La colibri et les vautours

Plus de 70 000 personnes, à la grosse louche, à manifester « pour le climat » lors de deux grands rassemblements à Bruxelles, en décembre puis en janvier.

3000, puis 12 000, puis 35 000 jeunes dans les rues, brossant les cours sur le thème « à quoi bon aller à l'école si on n'a pas d'avenir ? »

Bref, alors qu'on croyait que les migrants et surtout la meilleure (c-à-d la pire) manière de les arrêter aux frontières de la forteresse Europe seraient au centre des prochaines élections, il se pourrait bien que ce soit plutôt le sort de la planète – et c'est tant mieux.

Laissons ricaner les moqueurs, les Siegfried Bracke accordant du haut de Sa Condescence le droit aux jeunes de « dire des bêtises », les De Wever (Bart) vs De Wever (Anuna), les Godefridi et autres GLB, et penchons-nous sur celles et ceux qui nous veulent du bien, à nous et à notre progéniture (qui est aussi la leur).

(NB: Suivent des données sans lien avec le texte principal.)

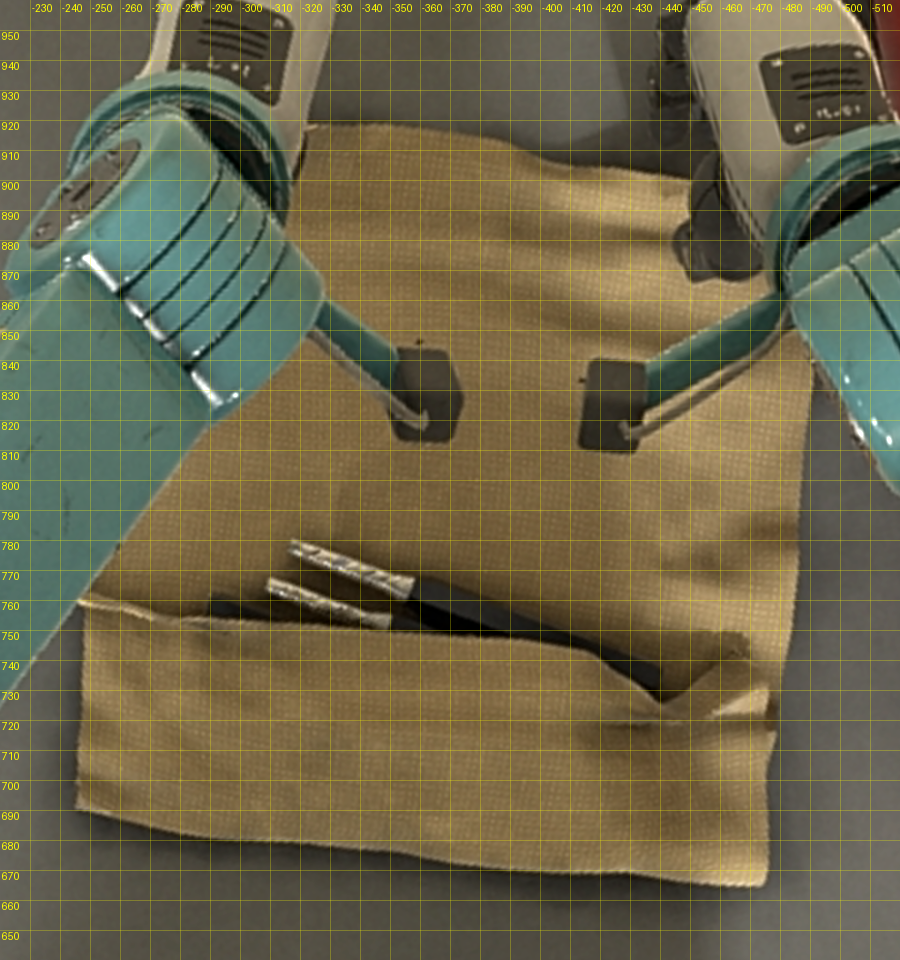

Et ce sont les réactions qui sont peut-être les plus préoccupantes.

 

Version n°1 : « On fait déjà plein de choses mais on ne l'explique pas assez ». Charles Michel, Marie-Christine Marghem, et plus généralement les politiques actuellement aux affaires nous rétorquent que certes, nous respirons de l'air pollué et mangeons des saloperies, mais qu'en pourcentage rapporté au carré de l'hypoténuse, ça va quand même mieux depuis leur arrivée au pouvoir, et que ça ira encore mieux si on les y maintient. Et prêt.es à nous envoyer des "coaches" pour nous aider sinon à respirer, du moins à calculer à leur manière.

 

Version n° 2 : « On n'en fait pas assez, les politiques doivent se mobiliser davantage », ça c'est quand on est dans l'opposition, on en oublierait presque qu'eux aussi ont été au pouvoir et que cette fameuse « mobilisation », on ne l'a pas vraiment vue passer (on peut faire une exception pour les écologistes qui s'égosillent depuis longtemps dans le désert et sous les quolibets, qui vont de la « rage taxatoire » au « avec eux on va devoir  s'éclairer à la bougie ».

 

Reste la version n° 3, valable pour tou.tes : le coup du colibri.

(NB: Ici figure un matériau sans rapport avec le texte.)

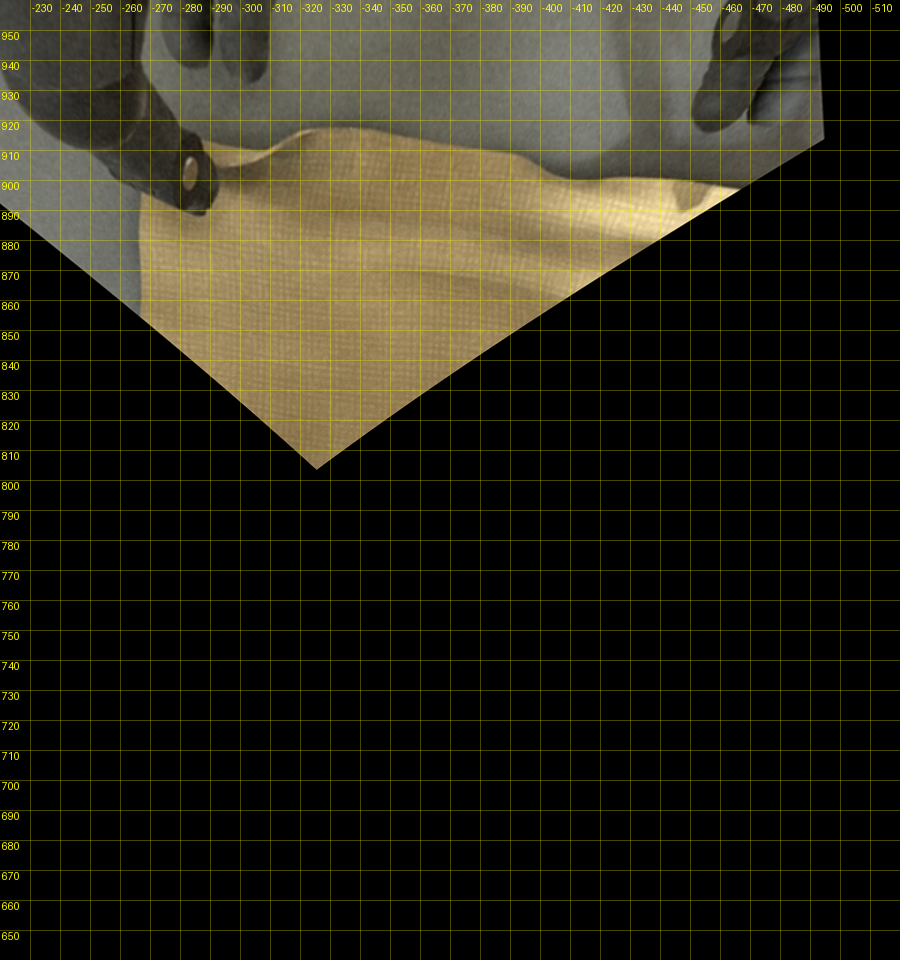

Ah le colibri, je n'en peux plus du colibri, vous savez, ce tout petit oiseau qui, quand la forête brûle, n'éteindra pas l'incendie mais aura fait sa part en jetant sur le feu des goutelettes à la proportion de sa taille... Quel succès ! Un bel exemple avec cette Carte Blanche de Claire Vandevivere, Echevine de l’environnement à Jette, intitulée « Prêt à boire dans une gourde et à résister au dernier Smartphone? »

A qui on a aussitôt envie de répondre : « Prête à renoncer à toute publicité pour l'eau en bouteille ou pour le nouveau smartphone dernier cri » ?

Une belle campagne d'activistes pour le climat rappelle que l'éclairage d'un panneau publicitaire égale à la consommation en électricité de trois ménages. Alors, prêt.es à interdire l'éclairage ds panneaux publicitaires ? Prêt.es à limiter, sinon supprimer la publicité dans l'espace public ? Cette publicité qui nous encourage à consommer plus, à céder à toute pulsion d'achat, à « se faire plaisir » comme iols disent (et à faire plaisir aux actionnaires, comme ils ne disent pas) ? Prêt.es aussi à mieux partager les richesses, pour que « moins de consommation » des un.es ne signifie pas « moins d'emplois », ou emplois de moins bonne qualité, pour tant d'autres ?

Et nos médias, sont-ils prêts à faire un effort de cohérence, en s'abstenant de présenter, « sans transition », avant ou après un sujet sur le climat, un reportage enthousiaste sur les canons à neige dans les Ardennes, le doublement du nombre de passagers à l'aéroport de Charleroi, ou encore la construction d'un super-méga-bateau de croisière aux chantiers navals de Saint-Nazaire ? Ces exemples sont tirés de JT récents de la Une et de France 2.

Alors, le colibri peut faire de son mieux, et on peut l'applaudir et l'encourager. Mais ne pas oublier que pendant ce temps, les vautours tournoient dans le ciel en ricanant, n'hésitant pas à jeter du kérosène (non taxé) sur le feu.

Ah oui, et au fait : ne pas oublier aussi que, si « chacun fait sa part », il faut que cette part soit plus équitablement partagée. Parce que fabriquer ses propres produits d'entretien, amener l'enfant à la crèche en vélo plutôt qu'en voiture, faire ses courses dans plusieurs petits magasins plutôt qu'au supermarché, ... c'est encore et toujours le colibri femelle qui va devoir s'y coller.